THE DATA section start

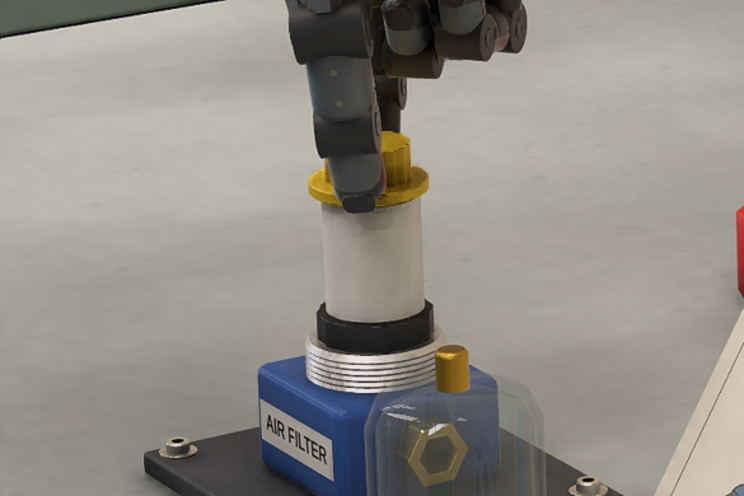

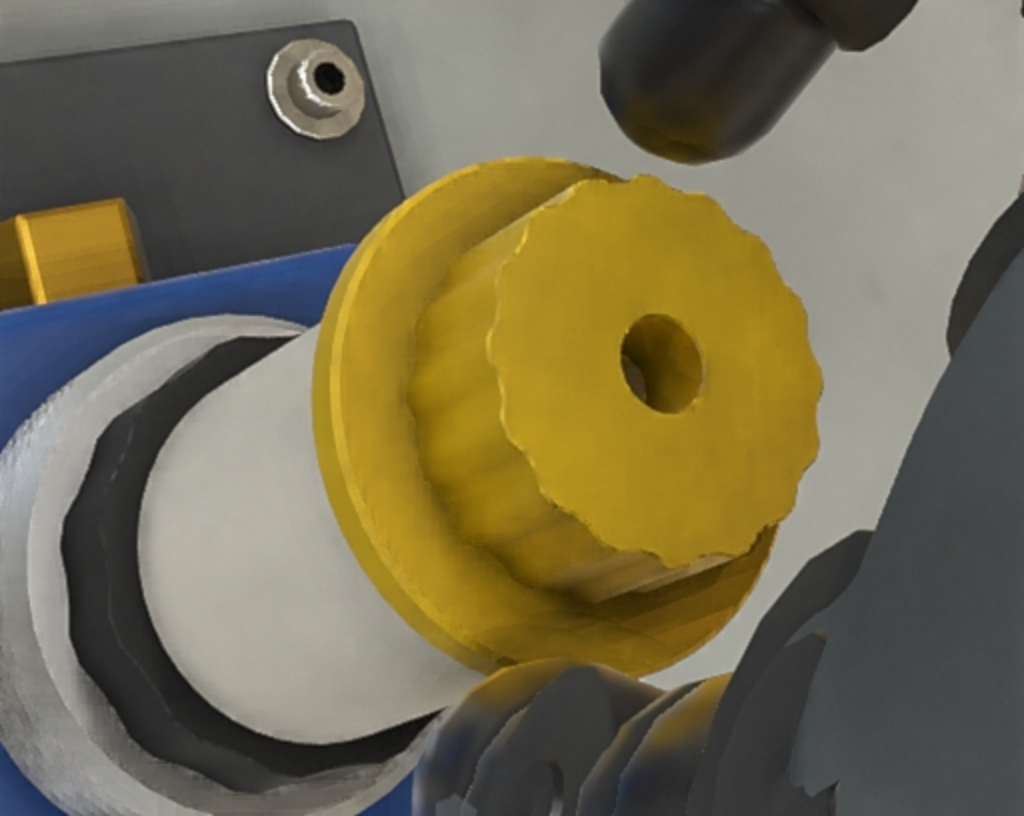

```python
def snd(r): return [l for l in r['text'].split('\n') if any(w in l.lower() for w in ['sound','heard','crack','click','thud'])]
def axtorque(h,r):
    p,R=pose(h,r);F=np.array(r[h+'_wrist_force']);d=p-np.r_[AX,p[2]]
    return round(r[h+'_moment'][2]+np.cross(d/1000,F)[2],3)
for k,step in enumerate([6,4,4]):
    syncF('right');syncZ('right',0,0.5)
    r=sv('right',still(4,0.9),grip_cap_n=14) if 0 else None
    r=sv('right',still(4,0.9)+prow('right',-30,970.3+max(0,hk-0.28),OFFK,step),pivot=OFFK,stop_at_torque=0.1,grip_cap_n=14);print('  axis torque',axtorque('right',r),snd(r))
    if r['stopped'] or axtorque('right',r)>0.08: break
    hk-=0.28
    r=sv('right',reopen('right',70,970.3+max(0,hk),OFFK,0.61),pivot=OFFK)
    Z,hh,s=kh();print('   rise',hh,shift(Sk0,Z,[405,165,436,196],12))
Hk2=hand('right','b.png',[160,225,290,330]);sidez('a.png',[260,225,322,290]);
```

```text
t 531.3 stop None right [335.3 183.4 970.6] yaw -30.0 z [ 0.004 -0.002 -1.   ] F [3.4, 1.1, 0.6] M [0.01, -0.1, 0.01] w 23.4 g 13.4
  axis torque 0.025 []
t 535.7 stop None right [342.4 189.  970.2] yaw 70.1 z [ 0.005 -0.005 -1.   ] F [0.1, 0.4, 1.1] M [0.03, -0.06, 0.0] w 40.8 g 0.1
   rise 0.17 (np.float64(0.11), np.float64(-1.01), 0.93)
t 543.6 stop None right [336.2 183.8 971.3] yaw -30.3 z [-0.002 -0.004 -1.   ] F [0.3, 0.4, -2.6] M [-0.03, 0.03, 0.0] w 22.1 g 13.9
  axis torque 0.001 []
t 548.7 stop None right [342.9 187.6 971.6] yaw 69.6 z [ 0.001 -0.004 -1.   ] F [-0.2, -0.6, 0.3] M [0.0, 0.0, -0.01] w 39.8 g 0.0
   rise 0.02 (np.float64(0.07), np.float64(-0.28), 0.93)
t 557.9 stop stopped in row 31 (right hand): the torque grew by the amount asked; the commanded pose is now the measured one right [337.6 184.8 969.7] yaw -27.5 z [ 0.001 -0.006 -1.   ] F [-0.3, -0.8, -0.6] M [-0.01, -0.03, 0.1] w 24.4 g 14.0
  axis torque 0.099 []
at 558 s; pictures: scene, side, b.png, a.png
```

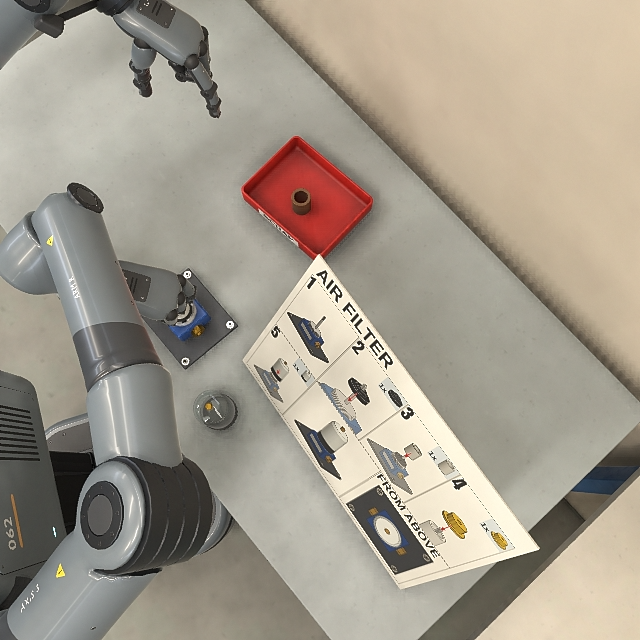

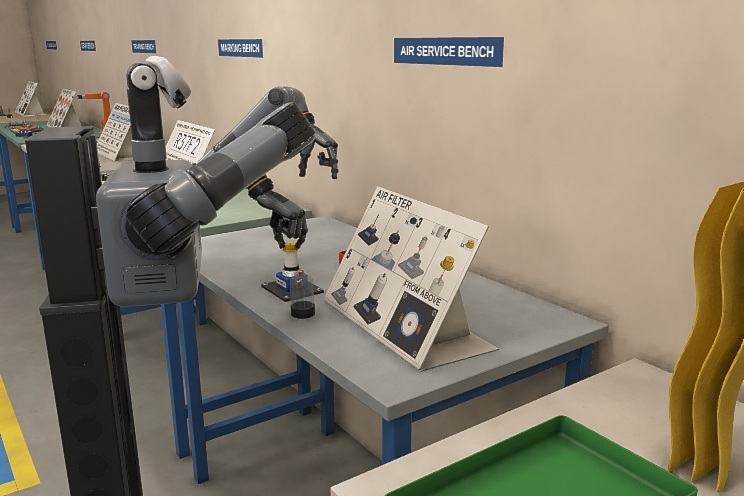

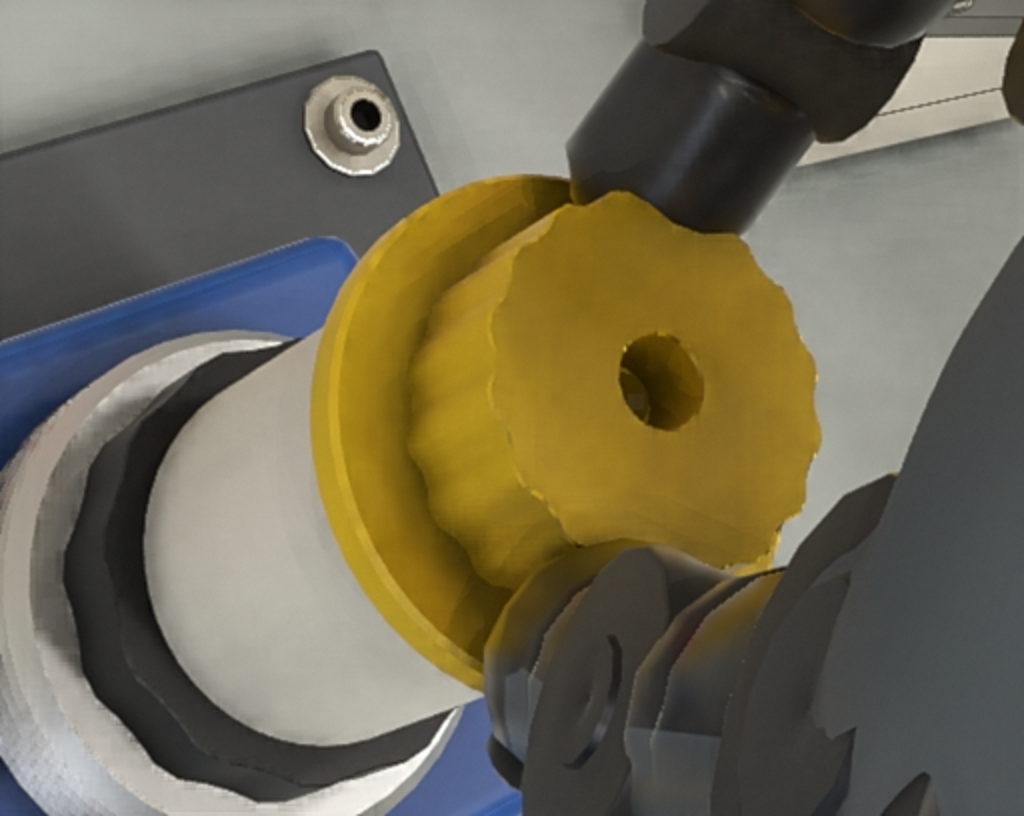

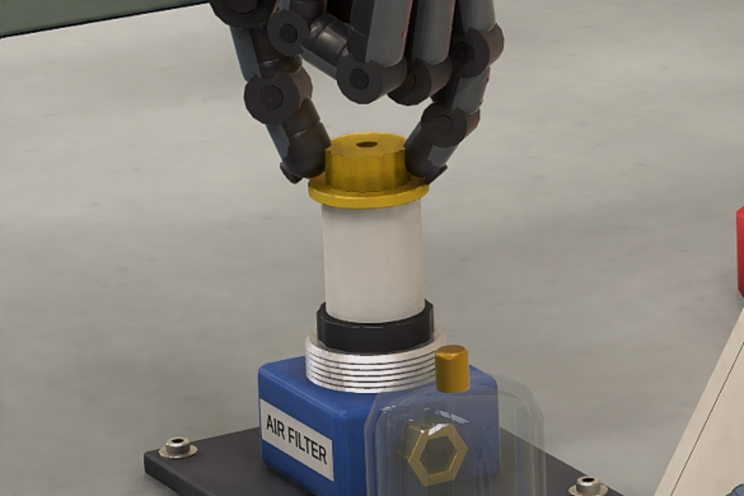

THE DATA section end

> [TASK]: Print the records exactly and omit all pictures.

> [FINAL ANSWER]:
```python
def snd(r): return [l for l in r['text'].split('\n') if any(w in l.lower() for w in ['sound','heard','crack','click','thud'])]
def axtorque(h,r):
    p,R=pose(h,r);F=np.array(r[h+'_wrist_force']);d=p-np.r_[AX,p[2]]
    return round(r[h+'_moment'][2]+np.cross(d/1000,F)[2],3)
for k,step in enumerate([6,4,4]):
    syncF('right');syncZ('right',0,0.5)
    r=sv('right',still(4,0.9),grip_cap_n=14) if 0 else None
    r=sv('right',still(4,0.9)+prow('right',-30,970.3+max(0,hk-0.28),OFFK,step),pivot=OFFK,stop_at_torque=0.1,grip_cap_n=14);print('  axis torque',axtorque('right',r),snd(r))
    if r['stopped'] or axtorque('right',r)>0.08: break
    hk-=0.28
    r=sv('right',reopen('right',70,970.3+max(0,hk),OFFK,0.61),pivot=OFFK)
    Z,hh,s=kh();print('   rise',hh,shift(Sk0,Z,[405,165,436,196],12))
Hk2=hand('right','b.png',[160,225,290,330]);sidez('a.png',[260,225,322,290]);
```

```text
t 531.3 stop None right [335.3 183.4 970.6] yaw -30.0 z [ 0.004 -0.002 -1.   ] F [3.4, 1.1, 0.6] M [0.01, -0.1, 0.01] w 23.4 g 13.4
  axis torque 0.025 []
t 535.7 stop None right [342.4 189.  970.2] yaw 70.1 z [ 0.005 -0.005 -1.   ] F [0.1, 0.4, 1.1] M [0.03, -0.06, 0.0] w 40.8 g 0.1
   rise 0.17 (np.float64(0.11), np.float64(-1.01), 0.93)
t 543.6 stop None right [336.2 183.8 971.3] yaw -30.3 z [-0.002 -0.004 -1.   ] F [0.3, 0.4, -2.6] M [-0.03, 0.03, 0.0] w 22.1 g 13.9
  axis torque 0.001 []
t 548.7 stop None right [342.9 187.6 971.6] yaw 69.6 z [ 0.001 -0.004 -1.   ] F [-0.2, -0.6, 0.3] M [0.0, 0.0, -0.01] w 39.8 g 0.0
   rise 0.02 (np.float64(0.07), np.float64(-0.28), 0.93)
t 557.9 stop stopped in row 31 (right hand): the torque grew by the amount asked; the commanded pose is now the measured one right [337.6 184.8 969.7] yaw -27.5 z [ 0.001 -0.006 -1.   ] F [-0.3, -0.8, -0.6] M [-0.01, -0.03, 0.1] w 24.4 g 14.0
  axis torque 0.099 []
at 558 s; pictures: scene, side, b.png, a.png
```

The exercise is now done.